The Department of Education said withholding the report was intentional, repeating the argument it has made in court and in public that only it has jurisdiction over student loan servicing issues, through its Federal Student Aid division, or FSA, which oversees student loans.
“FSA performed the review as part of its own contract oversight, not for the benefit of other agencies,” said Liz Hill, a Department of Education spokeswoman.
When student borrowers run into difficulties making payments, they can be offered forbearance, which allows them to delay payments for a set period of time. But under a forbearance plan, in most instances, the loan continues to accumulate interest and becomes a more expensive option in the long run.
The Consumer Financial Protection Bureau alleges in its lawsuit against Navient that between 2010 and 2015 Navient’s behavior added nearly $4 billion in interest to student borrowers’ loans through the overuse of forbearance. It is a figure that Navient disputes.
A 2017 study by the Government Accountability Office estimates that a typical borrower of a $30,000 student loan who places their loan into forbearance for three years — the maximum allowed for economic-hardship forbearance — would pay an additional $6,742 in interest on that loan.
“This finding is both tragic and infuriating, and the findings appear to validate the allegations that Navient boosted its profits by unfairly steering student borrowers into forbearance when that was often the worst financial option for them,” Warren said in a letter to Navient last week.
As part of their inquiry, Department of Education auditors listened in on about 2,400 randomly selected calls to borrowers from 2014 to 2017 out of a batch of 219,000. On nearly one out of 10 of the calls examined, the Navient representative did not mention other options, including one type of plan that estimates the size of a monthly payment the borrower can afford based on their income. Auditors wrote that many customer service representatives failed to ask questions to determine whether such a plan, known as an income-driven repayment plan, might be more beneficial to the borrower.

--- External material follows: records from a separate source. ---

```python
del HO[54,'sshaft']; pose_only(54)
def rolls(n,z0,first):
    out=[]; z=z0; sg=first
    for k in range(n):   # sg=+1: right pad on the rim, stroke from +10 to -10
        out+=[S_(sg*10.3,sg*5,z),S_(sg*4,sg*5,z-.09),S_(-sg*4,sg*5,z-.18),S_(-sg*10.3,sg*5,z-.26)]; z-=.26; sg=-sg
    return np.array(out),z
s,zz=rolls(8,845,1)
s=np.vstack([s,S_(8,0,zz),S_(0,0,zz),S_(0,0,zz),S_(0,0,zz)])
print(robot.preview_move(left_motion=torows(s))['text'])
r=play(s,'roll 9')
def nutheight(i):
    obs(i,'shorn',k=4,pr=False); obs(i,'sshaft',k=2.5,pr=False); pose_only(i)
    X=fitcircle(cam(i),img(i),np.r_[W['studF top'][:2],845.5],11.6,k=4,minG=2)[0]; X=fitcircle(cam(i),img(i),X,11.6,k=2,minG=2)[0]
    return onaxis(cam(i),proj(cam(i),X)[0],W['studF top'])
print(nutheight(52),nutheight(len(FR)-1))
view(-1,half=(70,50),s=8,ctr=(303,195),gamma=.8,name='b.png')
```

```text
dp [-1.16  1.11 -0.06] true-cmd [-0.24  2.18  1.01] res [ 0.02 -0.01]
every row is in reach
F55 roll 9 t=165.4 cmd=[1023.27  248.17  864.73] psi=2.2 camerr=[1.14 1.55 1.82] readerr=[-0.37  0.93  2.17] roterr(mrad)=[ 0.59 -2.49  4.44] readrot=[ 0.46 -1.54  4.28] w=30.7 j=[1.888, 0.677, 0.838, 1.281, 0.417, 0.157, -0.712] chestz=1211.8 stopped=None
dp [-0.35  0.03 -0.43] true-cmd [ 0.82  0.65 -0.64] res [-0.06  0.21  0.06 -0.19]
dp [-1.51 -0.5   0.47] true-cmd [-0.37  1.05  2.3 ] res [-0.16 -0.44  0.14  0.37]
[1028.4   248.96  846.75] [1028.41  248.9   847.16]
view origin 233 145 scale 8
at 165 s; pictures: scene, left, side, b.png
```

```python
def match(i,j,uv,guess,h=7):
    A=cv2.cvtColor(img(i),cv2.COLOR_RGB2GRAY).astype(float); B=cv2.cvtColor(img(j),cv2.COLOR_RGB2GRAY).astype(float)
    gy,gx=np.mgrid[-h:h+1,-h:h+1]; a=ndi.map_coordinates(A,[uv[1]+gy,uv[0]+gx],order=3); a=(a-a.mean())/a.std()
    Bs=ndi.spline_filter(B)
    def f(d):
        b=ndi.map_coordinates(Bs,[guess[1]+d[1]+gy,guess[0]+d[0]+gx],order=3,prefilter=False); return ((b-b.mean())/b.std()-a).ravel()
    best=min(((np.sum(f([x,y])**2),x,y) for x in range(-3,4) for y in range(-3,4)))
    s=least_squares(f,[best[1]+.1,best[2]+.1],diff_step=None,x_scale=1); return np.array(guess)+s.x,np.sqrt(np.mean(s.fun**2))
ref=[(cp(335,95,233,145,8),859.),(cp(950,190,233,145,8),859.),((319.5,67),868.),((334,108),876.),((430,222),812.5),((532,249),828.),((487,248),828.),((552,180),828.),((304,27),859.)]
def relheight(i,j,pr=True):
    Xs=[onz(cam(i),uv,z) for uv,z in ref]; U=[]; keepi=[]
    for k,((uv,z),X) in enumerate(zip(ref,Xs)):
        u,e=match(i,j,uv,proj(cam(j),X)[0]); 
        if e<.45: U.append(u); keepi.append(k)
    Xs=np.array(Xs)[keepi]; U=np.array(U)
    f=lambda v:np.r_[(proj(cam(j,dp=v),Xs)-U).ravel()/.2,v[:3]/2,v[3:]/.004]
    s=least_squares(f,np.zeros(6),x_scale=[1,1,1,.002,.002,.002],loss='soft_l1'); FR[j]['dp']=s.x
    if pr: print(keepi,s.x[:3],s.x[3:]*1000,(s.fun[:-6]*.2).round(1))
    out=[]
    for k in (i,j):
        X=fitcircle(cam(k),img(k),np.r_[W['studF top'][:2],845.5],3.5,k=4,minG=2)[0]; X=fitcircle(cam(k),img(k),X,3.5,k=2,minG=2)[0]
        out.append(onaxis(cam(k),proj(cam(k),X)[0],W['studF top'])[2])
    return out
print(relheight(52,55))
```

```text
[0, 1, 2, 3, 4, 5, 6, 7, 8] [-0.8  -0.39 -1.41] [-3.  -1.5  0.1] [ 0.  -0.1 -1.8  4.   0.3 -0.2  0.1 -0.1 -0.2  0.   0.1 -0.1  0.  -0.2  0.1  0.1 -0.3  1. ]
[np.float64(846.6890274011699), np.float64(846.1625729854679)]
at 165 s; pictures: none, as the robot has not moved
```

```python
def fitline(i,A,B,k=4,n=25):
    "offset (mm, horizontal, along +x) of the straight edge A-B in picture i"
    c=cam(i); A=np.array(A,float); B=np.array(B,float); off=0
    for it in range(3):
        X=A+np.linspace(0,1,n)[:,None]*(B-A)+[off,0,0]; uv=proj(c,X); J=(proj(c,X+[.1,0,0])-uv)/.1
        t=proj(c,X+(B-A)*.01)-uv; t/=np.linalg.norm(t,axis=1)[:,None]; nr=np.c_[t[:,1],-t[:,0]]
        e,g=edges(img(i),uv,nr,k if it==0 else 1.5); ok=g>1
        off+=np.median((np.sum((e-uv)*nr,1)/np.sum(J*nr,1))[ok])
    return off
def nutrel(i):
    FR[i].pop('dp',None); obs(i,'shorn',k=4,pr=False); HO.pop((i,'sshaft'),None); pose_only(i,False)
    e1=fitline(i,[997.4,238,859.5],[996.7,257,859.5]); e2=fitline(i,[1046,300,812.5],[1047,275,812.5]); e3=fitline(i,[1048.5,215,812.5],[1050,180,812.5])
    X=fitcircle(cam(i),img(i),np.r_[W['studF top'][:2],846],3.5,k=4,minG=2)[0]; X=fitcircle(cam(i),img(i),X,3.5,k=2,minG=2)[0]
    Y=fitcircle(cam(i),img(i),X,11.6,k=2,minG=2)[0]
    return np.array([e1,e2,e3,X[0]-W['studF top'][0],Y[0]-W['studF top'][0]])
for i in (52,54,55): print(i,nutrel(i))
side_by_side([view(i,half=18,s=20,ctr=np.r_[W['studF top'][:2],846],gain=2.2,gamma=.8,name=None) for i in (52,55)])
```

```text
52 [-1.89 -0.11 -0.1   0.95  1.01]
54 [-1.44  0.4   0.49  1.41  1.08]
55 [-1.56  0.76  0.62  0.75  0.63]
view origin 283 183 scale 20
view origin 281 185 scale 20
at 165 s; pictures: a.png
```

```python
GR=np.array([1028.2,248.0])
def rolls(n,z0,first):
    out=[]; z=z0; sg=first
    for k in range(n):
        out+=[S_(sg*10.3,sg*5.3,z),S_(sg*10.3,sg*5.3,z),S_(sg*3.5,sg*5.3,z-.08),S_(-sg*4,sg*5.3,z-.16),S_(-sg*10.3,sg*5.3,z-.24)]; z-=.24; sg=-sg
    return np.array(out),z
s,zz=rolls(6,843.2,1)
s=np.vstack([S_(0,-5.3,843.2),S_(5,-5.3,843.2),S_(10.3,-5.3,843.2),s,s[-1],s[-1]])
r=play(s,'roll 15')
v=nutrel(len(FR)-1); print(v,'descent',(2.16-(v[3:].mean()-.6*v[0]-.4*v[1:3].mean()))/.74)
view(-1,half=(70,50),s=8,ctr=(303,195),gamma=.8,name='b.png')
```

There is no public record of how many struggling borrowers serviced by Navient might have been impacted by these practices. In its most recent annual report, Navient says it services 6 million student loan borrowers, of whom 12.7 percent are more than 30 days past due. That would be roughly 762,000 customers who are struggling, in some fashion, to pay their student loans.
If one out of every 10 of those customers were pushed into forbearance instead of an income-driven repayment plan, as the department’s audit found, that would be 76,200 of Navient’s borrowers.
The Department of Education report contains recommendations for how Navient could fix its practices but makes no mention of firm requirements or sanctions.
The education department’s Federal Student Aid division decided to do a review of Navient’s forbearance practices after the Consumer Financial Protection Bureau filed its lawsuit against the company in January 2017, department spokeswoman Hill said, to see if there were any compliance issues.
She said Department of Education officials came to the conclusion that Navient was not improperly steering borrowers. “Nothing in the report indicates forbearances were applied inappropriately — the observations noted focused on suggested improvements regarding how to best counsel” a small minority of borrowers, she said.
In response to questions over the 2017 audit, Navient pointed to the fact that nine out of every 10 borrowers on the calls were offered all their options and that this audit is just one piece of a broader story.
“This (audit), when viewed as a whole, as well as dozens of other audits and reviews, show that Navient overwhelmingly performs in accordance with program rules while consistently helping borrowers choose the right options for their circumstances,” said Paul Hartwick, a company spokesman.